Justice was impressed by the quality of the candidates sourced by Technical.ly. She shared that the company sees a steady percentage of Technical.ly applicants—about 15%—last through each stage of the pipeline, compared to other sources. Though sources may have a higher percentage in the initial applicant pool, fewer candidates from those sources make it through the company’s phone screens and on-site interviews.
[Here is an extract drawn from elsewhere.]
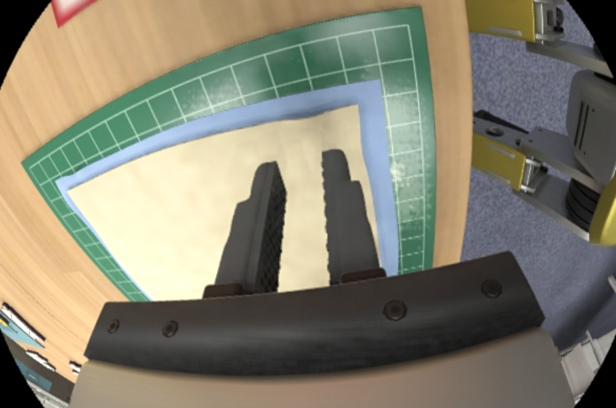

To her, this says the quality of a Technical.ly jobseeker is much higher than other sources.
Justice says that Technical.ly’s storytelling is capturing the imagination of jobseekers, and what’s special about Technical.ly is that its content is contributing to better candidate quality, and how a candidate makes decisions about where to work.
Candidates were consistently mentioning to Justice the content that had been published about Azavea on the Technical.ly platform — stories about culture, growth and employee passion projects, both in paid form via the Talent platform, and the separate editorial stories that our journalists wrote about the company — as the reason why they want to work at Azavea.
“Technical.ly’s messaging is resonating with jobseekers, and that’s why the quality [of candidates] is so high,” Justice said. “It’s helping us to differentiate locally.”
As of June, all five employees that the company hired in 2018 mentioned that Technical.ly was a resource used in their decision-making, showing that the content published is an additional tool that helps make things easier for their hiring team to close the deal, even when those candidate are not sourced directly from Technical.ly’s audience.
“They Google us, find Technical.ly articles, and want to work here even more,” said Justice.